Thanks for all the feedback. I did some simulation by hooking up the circuit to a 72V (peak-to-peak) ideal AC source. The parameters were L1 = 318mH, L2 = 100mH, and C2 = 100uF. The simulation duration was 100s.

Here are the results:
  1. Using source frequency = 57.70Hz (obtained form Roff's series resonance formula), the voltage across the parallel LC tank oscillated at the source frequency but modulated by a lower frequency at around 0.374Hz. The modulation amplitude decreased and ceased at around 20s where thereafter the voltage stabilized at around 1260V (peak-to-peak). During the first 20s transient period, the maximum peak-to-peak voltage was 2700V.
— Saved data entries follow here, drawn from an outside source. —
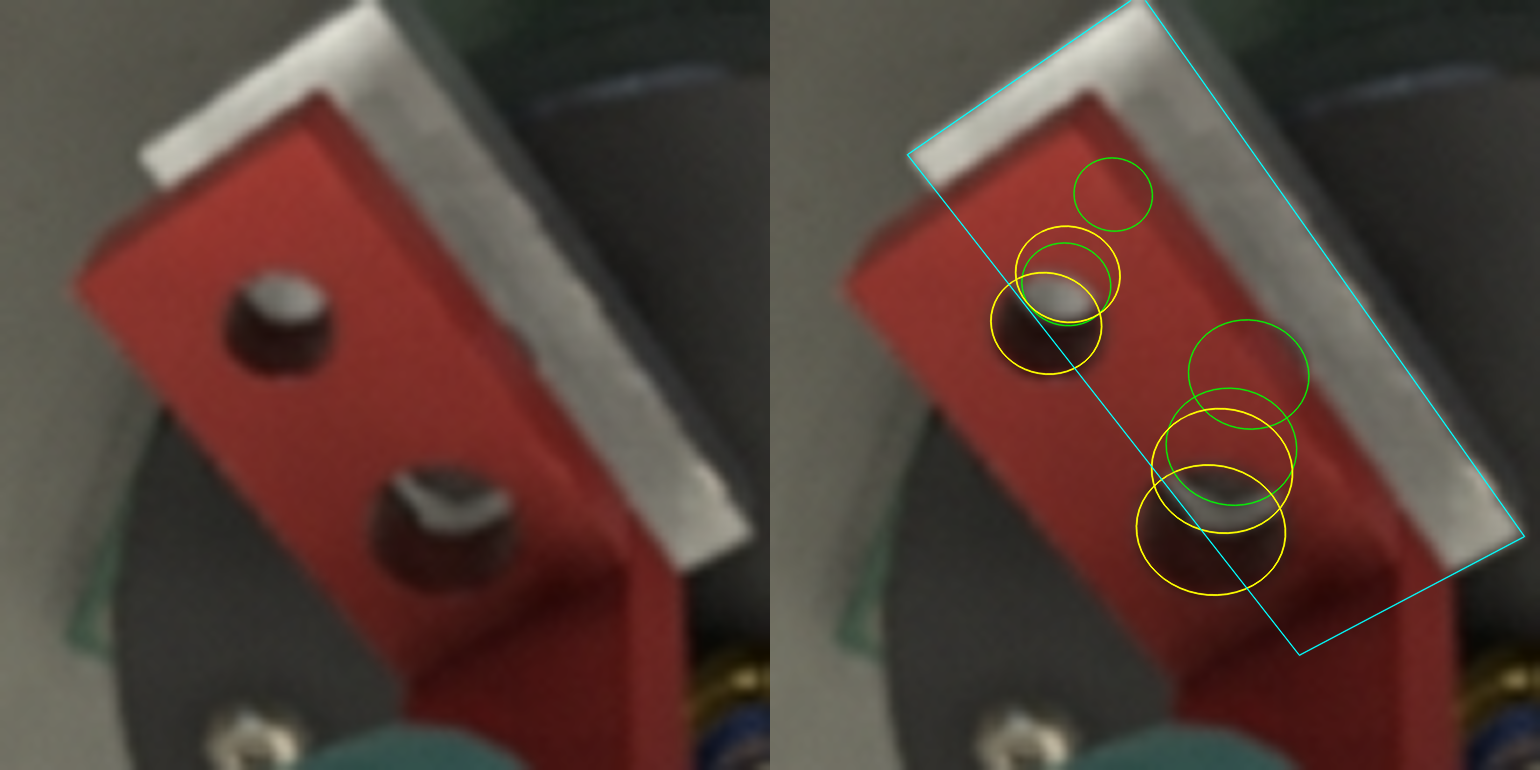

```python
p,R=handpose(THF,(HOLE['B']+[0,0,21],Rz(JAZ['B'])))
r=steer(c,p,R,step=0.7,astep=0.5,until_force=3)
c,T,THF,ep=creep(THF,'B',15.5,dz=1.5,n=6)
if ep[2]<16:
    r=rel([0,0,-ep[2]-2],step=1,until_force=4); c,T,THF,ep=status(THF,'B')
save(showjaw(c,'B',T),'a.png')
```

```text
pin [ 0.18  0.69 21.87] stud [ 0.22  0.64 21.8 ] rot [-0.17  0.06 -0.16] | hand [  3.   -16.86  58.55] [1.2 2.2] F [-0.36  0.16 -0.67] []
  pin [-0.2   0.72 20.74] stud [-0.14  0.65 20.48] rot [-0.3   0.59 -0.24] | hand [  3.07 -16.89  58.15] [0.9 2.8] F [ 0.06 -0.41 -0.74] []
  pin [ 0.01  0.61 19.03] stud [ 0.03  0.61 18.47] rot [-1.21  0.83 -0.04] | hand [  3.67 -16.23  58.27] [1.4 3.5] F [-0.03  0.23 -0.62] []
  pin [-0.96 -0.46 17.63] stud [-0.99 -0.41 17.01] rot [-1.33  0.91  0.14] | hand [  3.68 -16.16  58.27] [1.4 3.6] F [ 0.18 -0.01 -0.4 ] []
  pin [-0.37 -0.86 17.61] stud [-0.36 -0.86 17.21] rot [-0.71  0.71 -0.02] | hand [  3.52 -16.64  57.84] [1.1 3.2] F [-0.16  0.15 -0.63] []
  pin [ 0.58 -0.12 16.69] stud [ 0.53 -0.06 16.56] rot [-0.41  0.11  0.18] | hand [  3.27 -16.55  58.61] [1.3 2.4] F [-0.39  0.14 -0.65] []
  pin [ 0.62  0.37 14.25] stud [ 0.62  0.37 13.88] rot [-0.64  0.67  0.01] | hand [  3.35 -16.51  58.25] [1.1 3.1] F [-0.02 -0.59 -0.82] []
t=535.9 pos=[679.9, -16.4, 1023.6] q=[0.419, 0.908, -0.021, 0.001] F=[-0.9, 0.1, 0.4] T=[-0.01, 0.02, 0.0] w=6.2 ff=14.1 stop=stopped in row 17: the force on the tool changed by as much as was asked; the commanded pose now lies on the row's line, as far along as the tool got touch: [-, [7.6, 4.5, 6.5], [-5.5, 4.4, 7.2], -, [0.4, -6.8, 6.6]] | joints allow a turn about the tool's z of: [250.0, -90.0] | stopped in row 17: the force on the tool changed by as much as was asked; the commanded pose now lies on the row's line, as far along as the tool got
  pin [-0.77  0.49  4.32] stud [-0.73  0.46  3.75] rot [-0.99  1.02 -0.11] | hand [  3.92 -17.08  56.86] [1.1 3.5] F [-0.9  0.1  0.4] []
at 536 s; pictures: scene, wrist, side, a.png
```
  2. Using source frequency = 50Hz (obtained form Roff's parallel resonance formula), the voltage across the parallel LC tank oscillated at 55Hz but modulated by a lower frequency at around 7.16Hz. Over the period of 100s, the voltage across the parallel LC tank increased slowly from 132V to 240V (peak-to-peak) and the modulation did not cease.

I played with other values and found that 57.70Hz gave the highest peak-to-peak voltage across the parallel LC tank, whereas 50Hz seemed to be ordinary like any other frequencies around 57.70Hz. Is this what you expect to see?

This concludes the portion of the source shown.